Wednesday, September 28, 2016

The Most Difficult Couplet in Beowulf

No he þone gifstol gretan moste
maþðum for Me-tode, ne his myne wisse.

(Beowulf, Lines 168-9)

With typical understatement, the commentary accompanying these lines in the fourth edition of Klaeber’s critical text begins by declaring it “A perplexing passage.” (Klaeber 126) In his own notes on the passage, Tolkien declared it “perhaps the most difficult in Beowulf.” (Tolkien 181) There are a total of eight difficulties listed in Klaeber’s commentary for these two lines, and they have attracted considerable attention from Tolkien and others. For the purposes of this textual study, we will focus particularly on the pronouns he and him. Who is doing the approaching, to whom does the throne belong, and to whom does his refer in 169b?

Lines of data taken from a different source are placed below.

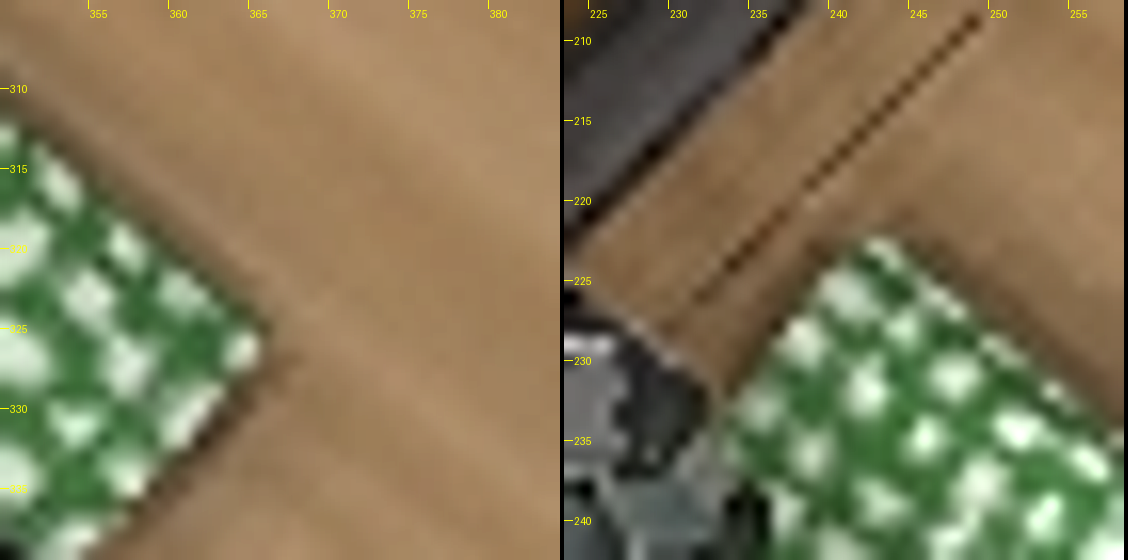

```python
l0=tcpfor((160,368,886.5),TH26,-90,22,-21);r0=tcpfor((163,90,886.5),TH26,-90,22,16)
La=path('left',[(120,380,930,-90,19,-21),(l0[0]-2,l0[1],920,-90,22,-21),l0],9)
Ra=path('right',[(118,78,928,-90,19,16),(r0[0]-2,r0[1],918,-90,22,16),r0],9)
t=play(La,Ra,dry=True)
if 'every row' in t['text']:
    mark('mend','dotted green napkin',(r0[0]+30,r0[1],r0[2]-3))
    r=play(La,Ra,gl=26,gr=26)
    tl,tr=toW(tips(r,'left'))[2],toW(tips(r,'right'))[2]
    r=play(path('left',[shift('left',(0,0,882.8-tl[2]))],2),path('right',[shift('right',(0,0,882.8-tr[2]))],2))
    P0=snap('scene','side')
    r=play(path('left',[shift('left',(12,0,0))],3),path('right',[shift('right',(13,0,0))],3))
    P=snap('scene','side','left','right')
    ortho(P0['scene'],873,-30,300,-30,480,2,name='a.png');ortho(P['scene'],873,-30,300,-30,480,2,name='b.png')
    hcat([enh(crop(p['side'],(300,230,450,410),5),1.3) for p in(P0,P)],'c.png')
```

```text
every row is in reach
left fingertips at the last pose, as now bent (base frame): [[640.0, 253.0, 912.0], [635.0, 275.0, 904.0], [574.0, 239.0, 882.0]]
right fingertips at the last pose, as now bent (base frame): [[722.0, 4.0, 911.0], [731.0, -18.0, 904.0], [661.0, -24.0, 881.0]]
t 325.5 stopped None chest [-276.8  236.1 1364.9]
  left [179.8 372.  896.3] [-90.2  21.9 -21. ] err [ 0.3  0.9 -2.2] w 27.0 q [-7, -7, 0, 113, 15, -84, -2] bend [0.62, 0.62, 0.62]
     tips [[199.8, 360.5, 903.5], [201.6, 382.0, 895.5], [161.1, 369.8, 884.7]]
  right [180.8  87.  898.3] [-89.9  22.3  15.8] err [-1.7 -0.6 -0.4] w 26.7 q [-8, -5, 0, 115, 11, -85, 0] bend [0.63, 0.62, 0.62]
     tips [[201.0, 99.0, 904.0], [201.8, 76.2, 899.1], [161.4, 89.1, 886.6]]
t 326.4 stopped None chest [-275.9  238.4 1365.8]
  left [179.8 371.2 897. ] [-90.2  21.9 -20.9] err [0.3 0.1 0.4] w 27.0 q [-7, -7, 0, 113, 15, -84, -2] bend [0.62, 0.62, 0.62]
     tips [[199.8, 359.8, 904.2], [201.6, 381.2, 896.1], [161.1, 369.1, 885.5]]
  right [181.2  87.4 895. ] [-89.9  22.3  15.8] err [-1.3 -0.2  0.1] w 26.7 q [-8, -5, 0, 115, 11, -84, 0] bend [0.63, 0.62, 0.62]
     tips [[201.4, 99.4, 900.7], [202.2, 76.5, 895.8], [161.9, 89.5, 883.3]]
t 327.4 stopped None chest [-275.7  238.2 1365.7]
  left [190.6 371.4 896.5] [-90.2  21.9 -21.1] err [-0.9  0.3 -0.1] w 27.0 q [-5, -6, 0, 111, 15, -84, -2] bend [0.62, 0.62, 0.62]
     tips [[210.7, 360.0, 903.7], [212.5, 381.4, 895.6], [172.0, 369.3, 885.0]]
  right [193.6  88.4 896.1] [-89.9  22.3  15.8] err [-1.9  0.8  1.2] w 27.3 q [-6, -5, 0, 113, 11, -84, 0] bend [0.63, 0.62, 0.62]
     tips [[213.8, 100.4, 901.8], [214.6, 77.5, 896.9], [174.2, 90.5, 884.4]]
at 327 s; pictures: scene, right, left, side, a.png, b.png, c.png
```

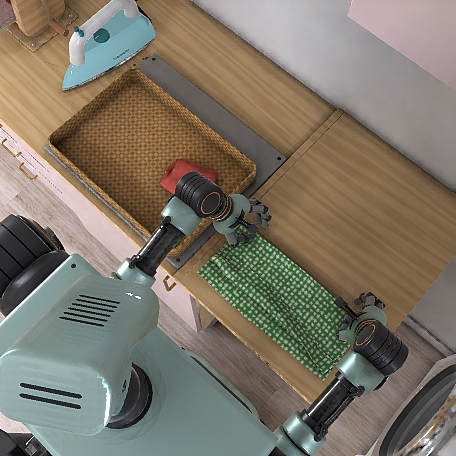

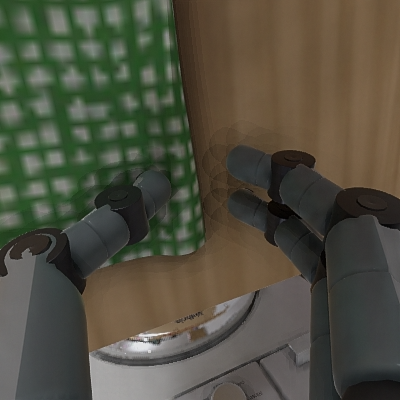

The suggested reading in the commentary of Klaeber’s Fourth Edition reads “…Grendel could not approach the throne, nor might he (as one of the seed of Cain) know his (God’s) love (or perhaps: nor was he [Grendel] permitted his desire).”[1] The identification here of he with Grendel seems supportable light of the fact that Hrothgar has not been mentioned since 156, and since Grendel has been the subject since 164. But Tolkien challenges this reading on the grounds that it renders the rest of the sentence nonsensical. The throne cannot be Hrothgar’s, Tolkien argues, 

“Why could Grendel not approach the throne, when he was in sole control of Heorot all night? There was no magical or divine protection over the throne any more than over the hall or its inhabitants, and no doubt Grendel could have sat in the king’s throne and gnawed bones... It becomes plain therefore that the language is theological. gifstol is God’s throne, and is an example of the frequent user of heroic language with divine import…” (Tolkien 184)

Thus he is not Grendel, the argument follows, because Grendel’s standing before God has already been dealt with, and has little to do with “Hrothgar’s torment.” Tolkien thus regarded these lines as a sudden and clumsy shift to Hrothgar as the subject—clumsy because it is an “interpolation or elaboration.” (Tolkien 185)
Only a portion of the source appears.